Gierke was a supporter of the organic theory of the state , which rubbed off on his pupil Hugo Preuss .

Others

At the beginning of the First World War in 1914 Gierke praised the war as a “divine gift of grace” for German culture .

Fonts

  • German cooperative law. 4 volumes. Berlin 1868, 1873, 1881, 1913 (unfinished).
  • The humor in German law. Berlin 1871 ( digitized ).
  • Johannes Althusius and the development of the natural law theory of the state. Berlin 1880.
  • Natural law and German law. Frankfurt 1883.
  • The cooperative theory and German jurisprudence. Berlin 1887.
  • The social task of private law. Berlin 1889.
  • German private law. 3 volumes. Leipzig 1895.
  • The Stein town order. Berlin 1909.
  • The Germanic state idea. Berlin 1919.

literature

  • Karl Siegfried Bader:  Gierke, Otto von. In: New German Biography (NDB). Volume 6, Duncker & Humblot, Berlin 1964, ISBN 3-428-00187-7 , p. 374 f. ( Digitized version ).
  • Ernst-Wolfgang Böckenförde : The German constitutional research in the 19th century. Time-bound issues and models. Duncker & Humblot, Berlin 1961, 2nd edition 1995 (= writings on constitutional history , 1).
  • Hans Boldt : Otto von Gierke. In: Hans-Ulrich Wehler (ed.): German historians. Volume VIII, Vandenhoeck u. Ruprecht, Göttingen 1982, pp. 7-23.
  • Yasuhiro Endo: Otto von Gierke's federal theory. In: Detlef Lehnert (Ed.): Verfassungsdenker. Germany and Austria 1870–1970. Metropol, Berlin 2017 (= Historical Democracy Research , 11), pp. 63–75.
  • Andrea Nunweiler: The picture of the German legal past and its actualization in the “Third Reich”. Nomos, Baden-Baden 1996 (cf. Diss. Univ. Hannover, 1993/94), ISBN 3-7890-4241-2 , pp. 29, 179, 348-357, 410.
  • Hein Retter: Reform Education and Protestantism in the Transition to Democracy.
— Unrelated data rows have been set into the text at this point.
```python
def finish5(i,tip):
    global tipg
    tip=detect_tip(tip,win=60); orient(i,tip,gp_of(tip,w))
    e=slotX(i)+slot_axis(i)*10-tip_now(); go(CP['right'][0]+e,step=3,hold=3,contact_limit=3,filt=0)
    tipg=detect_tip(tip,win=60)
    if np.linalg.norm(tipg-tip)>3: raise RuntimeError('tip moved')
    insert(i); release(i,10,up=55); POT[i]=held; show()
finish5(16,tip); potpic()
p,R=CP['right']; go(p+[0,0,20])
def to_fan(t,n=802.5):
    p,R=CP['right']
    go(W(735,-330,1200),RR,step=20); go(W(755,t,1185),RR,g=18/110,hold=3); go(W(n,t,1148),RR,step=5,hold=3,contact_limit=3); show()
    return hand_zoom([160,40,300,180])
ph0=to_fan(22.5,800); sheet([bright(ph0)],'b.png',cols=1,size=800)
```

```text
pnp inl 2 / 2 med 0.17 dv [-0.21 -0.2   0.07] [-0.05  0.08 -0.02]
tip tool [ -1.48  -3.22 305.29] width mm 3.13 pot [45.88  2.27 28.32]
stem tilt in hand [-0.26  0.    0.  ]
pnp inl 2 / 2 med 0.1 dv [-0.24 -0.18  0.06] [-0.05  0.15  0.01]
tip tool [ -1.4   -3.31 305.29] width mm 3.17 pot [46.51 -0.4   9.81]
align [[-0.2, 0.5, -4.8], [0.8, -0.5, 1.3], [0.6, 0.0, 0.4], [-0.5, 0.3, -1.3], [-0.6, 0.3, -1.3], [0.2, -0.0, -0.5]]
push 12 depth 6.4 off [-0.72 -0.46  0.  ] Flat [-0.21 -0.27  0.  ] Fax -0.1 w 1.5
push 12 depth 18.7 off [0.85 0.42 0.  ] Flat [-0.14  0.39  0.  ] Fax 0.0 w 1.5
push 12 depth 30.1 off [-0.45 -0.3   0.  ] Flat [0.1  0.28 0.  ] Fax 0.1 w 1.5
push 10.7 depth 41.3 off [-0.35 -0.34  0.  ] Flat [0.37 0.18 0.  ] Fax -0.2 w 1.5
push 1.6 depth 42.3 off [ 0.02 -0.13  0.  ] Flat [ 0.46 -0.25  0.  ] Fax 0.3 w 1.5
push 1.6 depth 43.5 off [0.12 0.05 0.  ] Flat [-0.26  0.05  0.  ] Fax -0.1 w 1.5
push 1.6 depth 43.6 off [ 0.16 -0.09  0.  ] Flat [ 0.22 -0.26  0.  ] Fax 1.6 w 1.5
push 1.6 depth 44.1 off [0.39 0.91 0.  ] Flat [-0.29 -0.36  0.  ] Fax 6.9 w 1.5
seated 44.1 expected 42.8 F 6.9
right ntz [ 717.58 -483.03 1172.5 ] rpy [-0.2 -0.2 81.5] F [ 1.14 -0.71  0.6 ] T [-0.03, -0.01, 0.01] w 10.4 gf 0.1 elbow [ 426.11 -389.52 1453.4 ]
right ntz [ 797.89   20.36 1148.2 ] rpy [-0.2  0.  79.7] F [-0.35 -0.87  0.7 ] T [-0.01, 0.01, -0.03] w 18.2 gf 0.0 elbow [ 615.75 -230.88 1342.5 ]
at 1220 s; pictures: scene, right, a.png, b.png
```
Frankfurt / M. 2007, therein: Otto von Gierke, pp. 613–628.
  • Erik Wolf : Great legal thinkers in German intellectual history . 4th edition. Mohr Siebeck, Tübingen 1963, ISBN 3-16-627812-5 , pp. 669-712.

Web links

Commons : Otto von Gierke  - Collection of images, videos and audio files

Individual evidence

  1. On family genealogy : http://www.von-gierke.com/?page_id=2 .
  2. ^ Rector's speech in Breslau .
  3. ^ Rector's speeches in Berlin .
  4. ^ Foreign members of the Russian Academy of Sciences since 1724. Otto von Gierke. Russian Academy of Sciences, accessed August 19, 2015 (Russian).
  5. ^ Fellows: Otto von Gierke. British Academy, accessed August 15, 2020 .
  6. ^ Hans-Jürgen Mende : Lexicon of Berlin burial places . Pharus-Plan, Berlin 2018, ISBN 978-3-86514-206-1 , p. 473.
  7. Honorary graves of the State of Berlin (as of November 2018) . (PDF, 413 kB) Senate Department for the Environment, Transport and Climate Protection, p. 25; accessed on March 19, 2019. recognition and further maintenance of burial places of honor graves of Berlin . (PDF, 205 kB). Berlin House of Representatives, printed matter 17/3105 of July 13, 2016, p. 1 and Annex 2, p. 4; accessed on March 19, 2019.
  8. Hans Boldt: Otto von Gierke. In: Hans-Ulrich Wehler: German historians. Volume VIII, Vandenhoeck u. Ruprecht, Göttingen 1982, pp. 7-23.
  9. ^ Walter Jellinek : In particular: Development and expansion of the Weimar Imperial Constitution. In: Gerhard Anschütz , Richard Thoma (Hrsg.): Handbuch des Deutschen Staatsrechts . Volume I. Tübingen 1930, p. 128.
  10. Germany's first intellectual arsenal . In: Der Tagesspiegel , June 4, 2014, p. 21.